Oftentimes life feels more like a dream, where we don’t remember the beginning, we just sort of turn up in the middle of what’s going on.

And that’s fine. Chaos is expected. We can’t be so naive to assume that everything we experience will have clean and clear delineations.

However, for the sake of our own sanities, we should regularly participate in activities that have a clear starting, halfway and finishing point. We can’t merely live in one long middle, otherwise we’re going to feel agitated and dissatisfied all the time.

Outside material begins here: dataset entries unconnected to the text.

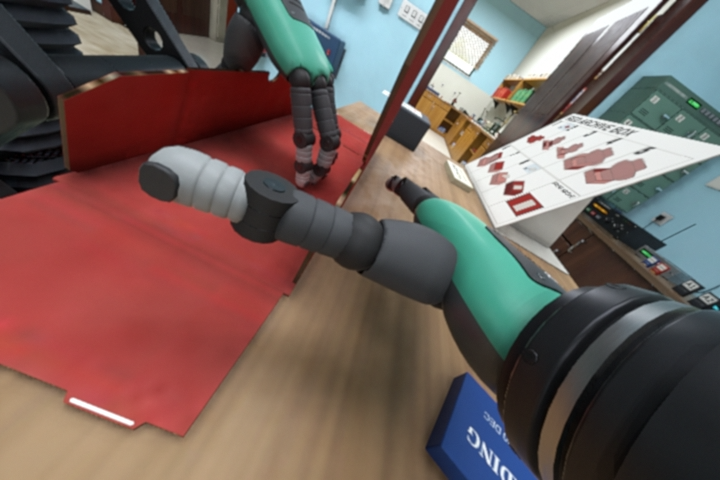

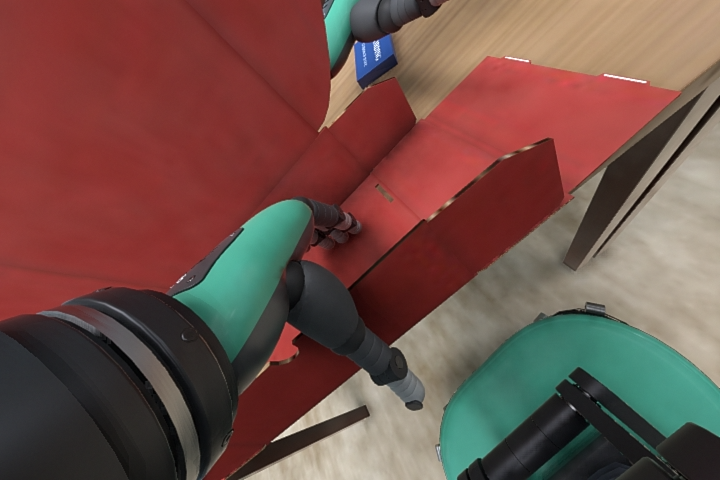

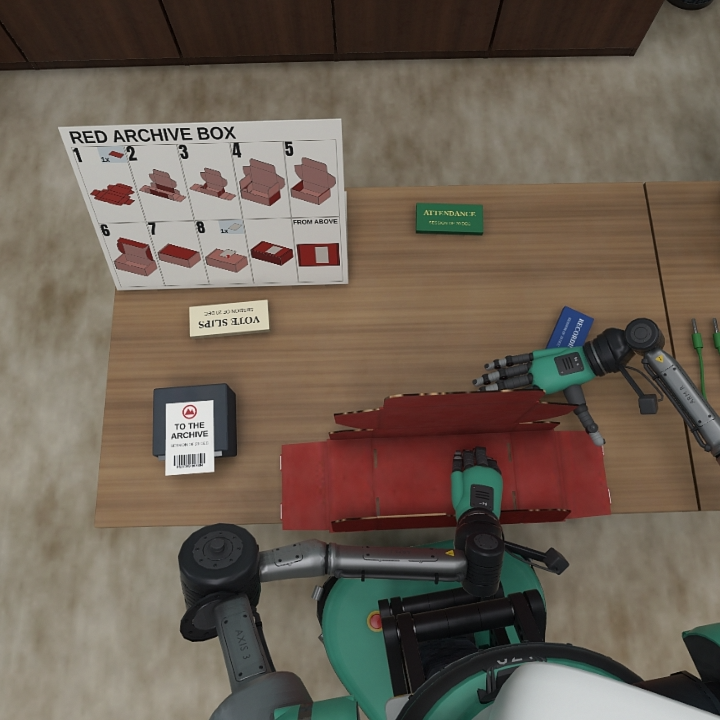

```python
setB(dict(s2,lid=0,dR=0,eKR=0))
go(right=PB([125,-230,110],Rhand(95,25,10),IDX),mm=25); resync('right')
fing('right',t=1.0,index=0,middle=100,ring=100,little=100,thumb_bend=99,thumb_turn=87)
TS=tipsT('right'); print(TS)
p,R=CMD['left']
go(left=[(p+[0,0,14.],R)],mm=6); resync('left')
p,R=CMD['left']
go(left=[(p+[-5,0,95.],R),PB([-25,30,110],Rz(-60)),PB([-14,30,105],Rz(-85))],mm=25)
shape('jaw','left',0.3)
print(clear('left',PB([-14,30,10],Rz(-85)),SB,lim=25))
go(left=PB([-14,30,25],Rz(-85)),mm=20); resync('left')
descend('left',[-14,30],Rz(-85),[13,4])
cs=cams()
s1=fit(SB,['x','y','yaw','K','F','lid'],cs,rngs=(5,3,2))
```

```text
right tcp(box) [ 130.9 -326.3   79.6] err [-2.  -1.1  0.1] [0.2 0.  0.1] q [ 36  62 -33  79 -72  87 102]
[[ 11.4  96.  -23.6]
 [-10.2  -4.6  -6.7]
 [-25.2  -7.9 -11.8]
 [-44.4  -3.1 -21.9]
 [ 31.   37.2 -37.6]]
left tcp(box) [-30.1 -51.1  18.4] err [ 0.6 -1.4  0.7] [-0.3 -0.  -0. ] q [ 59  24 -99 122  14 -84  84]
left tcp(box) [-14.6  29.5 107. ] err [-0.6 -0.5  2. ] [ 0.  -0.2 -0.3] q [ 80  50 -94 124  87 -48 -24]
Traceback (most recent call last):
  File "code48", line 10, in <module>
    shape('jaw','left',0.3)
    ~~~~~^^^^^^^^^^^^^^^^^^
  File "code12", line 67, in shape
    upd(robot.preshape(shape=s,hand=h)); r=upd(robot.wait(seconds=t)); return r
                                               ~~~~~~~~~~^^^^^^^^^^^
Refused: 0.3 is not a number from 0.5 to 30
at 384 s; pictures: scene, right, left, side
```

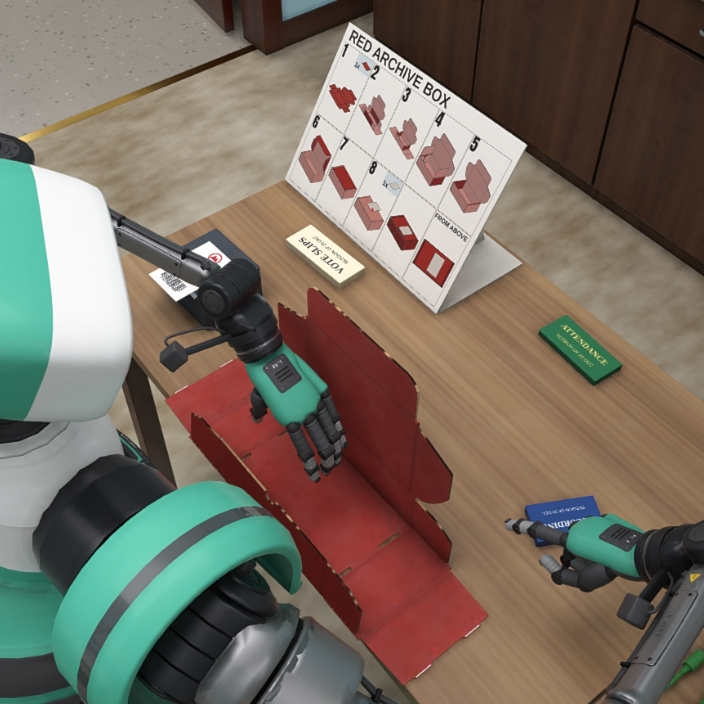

Our brains need that sense of accomplishment and closure through contained experiences to serve as anchors amidst the uncertain of life.

Control may be an illusion, but establishing a real sense of structure is something we can take responsibility for to preserve our wellbeing.

I hate to blame the pandemic for yet another negative trend in human behavior, but this one is spot on. Covid was a sudden and unprecedented disruption that locked us all into an extended period of uncertainty.

For three years, there was no definitive end in sight. Everything was postponed or cancelled, and the sense of completion that came from that experience was lost.

It’s like all of us were stuck in one long middle. It’s no wonder depression was at a record high. What’s more, the absence of clear boundaries between work and personal time drove us all batshit crazy. Without a clear distinction between when one phase ends and another began, life was just middle, middle, middle.

I noticed this pattern within the first few months of lockdown, and I remember thinking to myself, wow, this sucks, and I better get out in front of it before it swallows me whole. That’s exactly why I over corrected with projects and hobbies and activities that marked accomplishments and created moments of closure.

In my pandemic experience, I set a schedule that involved lots of doable, satisfying endeavors that connected me with myself, with others and with the world. In the absence of traditional milestones, I knew I had to do whatever I could to check the boxes of beginning, middle and end.

And it really worked. I had plenty of moments of loneliness and frustration and restlessness. But I still made it out alive, psychologically speaking.

What would mark accomplishments and create moments of closure for you this week?